'It was really scary:' Minnesota hospitals struggle with COVID surge

Minnesota hospitals are caring for 40 percent more COVID-19 patients since the start of November as the state became the country's worst COVID-19 hotspot this week.

The surge is straining hospital capacity, overwhelming staff, and affecting patient care, health care professions and Minnesota's top public health officials said.

Dr. Christina Dewey said she got a personal look when she went to the emergency room last Friday suffering an allergic reaction. Staff put Dewey in a COVID unit because, as a pediatrician, she treats COVID-positive patients in her own practice. In the COVID unit, she had another allergic reaction and said it took two hours for a nurse to arrive.

"My lips were swollen, my face was swollen, I was itchy everywhere, I was coughing, I was congested and I could feel my throat closing," Dewey said in an interview. "It was really scary. I now know what impending doom means."

As she waited, Dewey said she started messaging a physician moms' Facebook group to ask if anyone was at the hospital and could help. Physicians have increasingly used social media in recent weeks to coordinate and find bed space for patients, she said.

"I don’t want to say I got bad care," she said. "I want to stress the fact that everyone is overworked, understaffed, and being put in an impossible situation to deliver the appropriate standard of care we would like." 

This week, Minnesota had the country's highest rate of infections per 100,000 residents, a Centers for Disease Control and Prevention metric used to show where the worst outbreaks are. Several rural Minnesota counties are among the nation's biggest hotspots. 

Dr. Michael Osterholm, director of the University of Minnesota's Center for Infectious Disease Research and Policy, said if someone had predicted months ago that Minnesota would have the most cases per capita in the U.S., "no one would have believed it."

"We're not just bending. In some cases, we're breaking," Osterholm said during a Thursday morning forum with Andy Slavitt, a former COVID-19 adviser to President Joe Biden. 

Unlike Minnesota's worst surge in fall 2020, hospital beds aren't the issue this time -- 1,381 people are hospitalized, compared with a peak of nearly 1,900 last fall -- it's a lack of hospital staff. 

The staffing shortage is "more permanent and structural," Minnesota Health Commissioner Jan Malcolm told reporters earlier this week. Burnout and resignations have contributed to the issue.

Next week, the federal government plans to send U.S. Department of Defense emergency medical teams to Hennepin County Medical Center and St. Cloud Hospital to help doctors and nurses. Malcolm said administrators at other hospitals have also asked without success for federal help. 
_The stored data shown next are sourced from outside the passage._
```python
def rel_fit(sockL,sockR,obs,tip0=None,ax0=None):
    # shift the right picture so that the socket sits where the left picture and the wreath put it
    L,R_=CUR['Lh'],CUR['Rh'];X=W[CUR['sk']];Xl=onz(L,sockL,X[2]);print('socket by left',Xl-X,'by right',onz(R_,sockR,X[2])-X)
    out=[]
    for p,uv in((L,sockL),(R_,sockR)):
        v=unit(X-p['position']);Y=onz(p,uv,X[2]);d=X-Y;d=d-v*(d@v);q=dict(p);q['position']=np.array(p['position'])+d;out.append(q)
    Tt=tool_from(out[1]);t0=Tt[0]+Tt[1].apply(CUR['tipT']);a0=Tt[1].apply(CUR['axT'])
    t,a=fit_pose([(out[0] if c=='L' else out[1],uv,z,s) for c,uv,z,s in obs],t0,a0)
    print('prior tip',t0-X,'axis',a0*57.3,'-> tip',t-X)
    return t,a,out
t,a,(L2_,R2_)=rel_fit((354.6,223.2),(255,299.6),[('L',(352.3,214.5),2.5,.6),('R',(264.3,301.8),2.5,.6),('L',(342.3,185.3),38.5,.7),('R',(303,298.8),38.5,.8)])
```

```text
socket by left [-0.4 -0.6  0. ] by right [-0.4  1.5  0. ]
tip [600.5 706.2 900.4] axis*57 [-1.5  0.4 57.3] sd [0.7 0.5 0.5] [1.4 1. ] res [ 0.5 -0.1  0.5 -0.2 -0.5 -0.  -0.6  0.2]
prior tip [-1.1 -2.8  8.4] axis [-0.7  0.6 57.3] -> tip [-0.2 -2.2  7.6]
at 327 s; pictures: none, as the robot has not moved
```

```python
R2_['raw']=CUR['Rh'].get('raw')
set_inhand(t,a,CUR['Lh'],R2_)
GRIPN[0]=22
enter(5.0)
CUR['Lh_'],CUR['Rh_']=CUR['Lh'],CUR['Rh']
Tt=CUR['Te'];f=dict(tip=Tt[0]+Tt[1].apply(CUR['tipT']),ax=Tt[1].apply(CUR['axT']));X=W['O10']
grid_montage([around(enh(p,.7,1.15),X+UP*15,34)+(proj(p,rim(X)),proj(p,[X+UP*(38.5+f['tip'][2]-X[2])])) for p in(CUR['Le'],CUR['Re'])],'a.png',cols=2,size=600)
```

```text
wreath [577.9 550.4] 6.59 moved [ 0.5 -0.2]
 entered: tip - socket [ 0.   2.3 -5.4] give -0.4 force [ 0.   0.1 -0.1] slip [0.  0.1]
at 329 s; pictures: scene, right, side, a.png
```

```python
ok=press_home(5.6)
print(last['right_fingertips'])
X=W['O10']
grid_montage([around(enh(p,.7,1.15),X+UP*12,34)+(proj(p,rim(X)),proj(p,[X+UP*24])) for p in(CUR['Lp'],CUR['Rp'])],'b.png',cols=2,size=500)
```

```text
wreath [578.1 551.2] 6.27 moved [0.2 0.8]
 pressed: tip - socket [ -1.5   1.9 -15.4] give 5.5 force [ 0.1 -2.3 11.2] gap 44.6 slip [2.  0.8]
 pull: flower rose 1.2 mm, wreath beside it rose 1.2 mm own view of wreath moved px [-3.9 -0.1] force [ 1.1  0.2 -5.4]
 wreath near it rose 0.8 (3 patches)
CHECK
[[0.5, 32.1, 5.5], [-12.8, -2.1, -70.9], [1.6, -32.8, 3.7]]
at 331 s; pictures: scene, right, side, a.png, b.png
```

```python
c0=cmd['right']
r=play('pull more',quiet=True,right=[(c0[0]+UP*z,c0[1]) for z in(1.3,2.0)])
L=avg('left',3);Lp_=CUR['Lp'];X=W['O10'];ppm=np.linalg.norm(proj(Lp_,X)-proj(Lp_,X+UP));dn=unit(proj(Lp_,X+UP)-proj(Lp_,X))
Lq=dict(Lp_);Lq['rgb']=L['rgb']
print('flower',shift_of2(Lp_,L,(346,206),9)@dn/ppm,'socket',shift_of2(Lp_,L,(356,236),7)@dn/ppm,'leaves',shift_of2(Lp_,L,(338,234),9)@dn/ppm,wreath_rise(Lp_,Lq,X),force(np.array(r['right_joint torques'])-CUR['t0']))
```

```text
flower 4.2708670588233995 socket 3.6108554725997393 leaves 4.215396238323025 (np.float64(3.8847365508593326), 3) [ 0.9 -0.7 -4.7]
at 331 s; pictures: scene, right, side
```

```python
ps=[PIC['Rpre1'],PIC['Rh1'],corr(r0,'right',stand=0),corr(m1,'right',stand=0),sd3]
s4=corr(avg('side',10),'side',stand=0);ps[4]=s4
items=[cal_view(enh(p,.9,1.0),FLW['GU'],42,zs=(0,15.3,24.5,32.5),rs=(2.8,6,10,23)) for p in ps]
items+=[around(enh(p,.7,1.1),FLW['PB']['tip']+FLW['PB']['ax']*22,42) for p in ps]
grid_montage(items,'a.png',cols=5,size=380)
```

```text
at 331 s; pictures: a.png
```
The Minnesota Nurses Association, which represents tens of thousands of nurses, called the federal assistance a "Band-Aid."

Physicians are pleading with the roughly one-quarter of unvaccinated Minnesota adults to get a shot and for all adults to get a booster dose to prevent waning immunity. Fewer than 800,000 Minnesotans have gotten a booster, though the state has one of the highest per-capita booster uptakes in the country.

"The public seems to not realize how dire our situation actually is," Dewey said. "I wish I could say we’re in a better place in this pandemic, but we’re almost exactly we were a year ago – except we’ve got vaccines."